Government subsidies and corporate standardization long ago rendered that image something of an anachronism, but GMO use completely destroys it. The farmer who contracts with Monsanto to use its Roundup herbicide also agrees to buy all seeds for his new crop from the company, making him less an independent operative than a corporate employee.
Meanwhile, the food system has become increasingly mass-produced and standardized, and in the process often both less nourishing and less tasty. To many people, GMOs are part of the general "industrialization" of the food supply - the growth of processed foods, so many of them chock-full of the fats, sugars, and salts that help explain why so many Americans are overweight or even obese; the spread of fast-food chains which promote "supersized" fatty (and mostly dull) sandwiches and sugared drinks.
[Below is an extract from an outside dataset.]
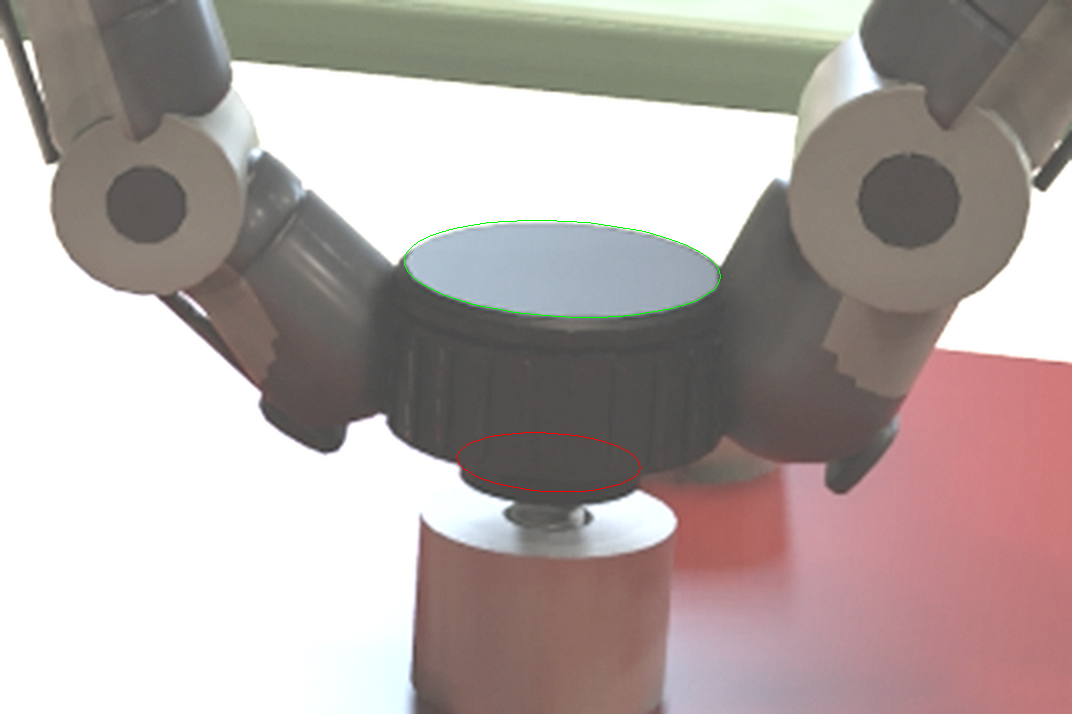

In reaction, more people are making greater efforts to buy what they call "real food": vegetables and fruits grown locally (organically or not); meat from steers which graze in pastures or chickens which eat bugs in the barnyard instead of being kept in small boxes. All this started as a tiny and rather elite minority. It remains a minority, but no longer as tiny, and therefore no longer as limited to a cultural elite.
That's because there's nothing elite about food. As Zuckerman said, explaining the public support for the labeling bill, "food is basic." Everybody has to eat, so it's no wonder that most people care about what they eat. Were GMOs the only sign of the growing corporatization of the food supply, they might not arouse so much concern. But they are not, and so they do.